State of the Sports Blogosphere: Observations, Criticism and Thoughts on the New Sports Media
Bloggers. What was once a guttural cadence and curse is now a reality. As printed pages shrink faster than Michael Jackson’s rotting, gelatinous goo and cartilage of a nose, Internet writing has boomed. The Internet is now the world’s main information resource. Those who have not understood this have found themselves on the recession bread-line as economics kicked change-over into overdrive.
The sports media is fraught with entrenched companies, reporters, press relations and marketing gurus. Internet sports writers came along and broke every rule in the book. Sports teams’ good-old-boy network of those who played the “game,” had to scramble as the blogosphere suddenly had the inside information — or suddenly threw player X, Y and probably Z into a vat of flaming vitriol.

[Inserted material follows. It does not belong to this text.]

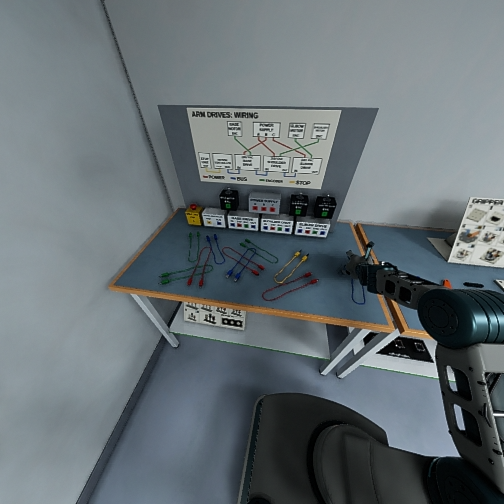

Opinion and writing out of the dry wall of the typical article suddenly had teeth. It had new life. Online had the bite, and gripped on like a Rottweiler.
People were reading the blogosphere faster than teams could coordinate press releases. Fans sought online what they were simply not getting from papers, or even radio, which soon became heavily marketed and narrowly aimed at specific demographics. Most sports shows repeat the same things these days. Aimed at the lowest common denominator, it is mostly about sowing anger and dissent to attract the angry or frustrated fan. Insight or unique takes seem far gone from this venue, especially for US-based markets when people look for hockey.

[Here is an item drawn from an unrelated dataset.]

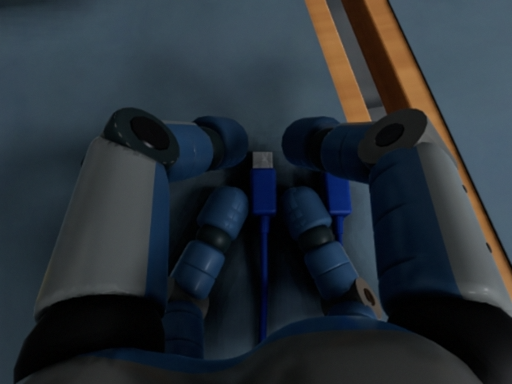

From fan pages, message boards, and email lists came a new sort of digital entry… the blog. A sports blogosphere of all sorts blew up, creating a new path for fans to seek succor away from team, corporate, or the consumer machine. The old guard, using pads, pens, and old ways found themselves side-by-side with Internet writers, pod-casters and vloggers who were younger, more technologically savvy and constantly beating them to the punch. Some were bitter. Some simply woke up. Others fell by the wayside.
Alongside the new regime, came concern…. and well founded. How does one –if we cannot control their actions — at least keep the Internet writer from being irresponsible, ignorant, wrong, flaming, hateful, etc, etc etc? This has been a conundrum for many, and mostly inaction and argument has ensued rather than any answers. The depersonalization and disconnection that the Internet provides leaves an abyss of issues in the middle. It is very easy, in the lieu of no set structure, to take things too far, be inaccurate, or take advantage.

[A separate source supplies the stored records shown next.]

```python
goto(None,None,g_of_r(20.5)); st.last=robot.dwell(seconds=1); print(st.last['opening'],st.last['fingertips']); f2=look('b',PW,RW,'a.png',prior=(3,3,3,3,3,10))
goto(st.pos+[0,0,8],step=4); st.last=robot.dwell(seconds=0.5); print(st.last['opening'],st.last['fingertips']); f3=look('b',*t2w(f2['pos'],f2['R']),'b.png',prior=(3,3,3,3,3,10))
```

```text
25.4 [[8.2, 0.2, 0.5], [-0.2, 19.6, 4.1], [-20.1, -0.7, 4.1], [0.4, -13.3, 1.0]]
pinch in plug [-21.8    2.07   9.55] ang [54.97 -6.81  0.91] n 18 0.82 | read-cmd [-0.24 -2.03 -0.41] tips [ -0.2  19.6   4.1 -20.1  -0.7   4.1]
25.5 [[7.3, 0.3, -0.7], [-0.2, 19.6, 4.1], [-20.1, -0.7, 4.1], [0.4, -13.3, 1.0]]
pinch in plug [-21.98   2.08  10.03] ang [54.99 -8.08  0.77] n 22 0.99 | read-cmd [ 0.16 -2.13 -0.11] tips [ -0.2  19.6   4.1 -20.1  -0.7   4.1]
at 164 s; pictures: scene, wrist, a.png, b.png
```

Nobody seems to have stepped up to address this. Not the previous generation of sports writers, many of whom still do not include Internet writers in their professional landscape, nor the teams or leagues that would like to see guidelines and rules, yet have done nothing to set standards themselves. The NHL’s blog rules takes no ownership of the bloggers or sets standards. It merely places control on each team.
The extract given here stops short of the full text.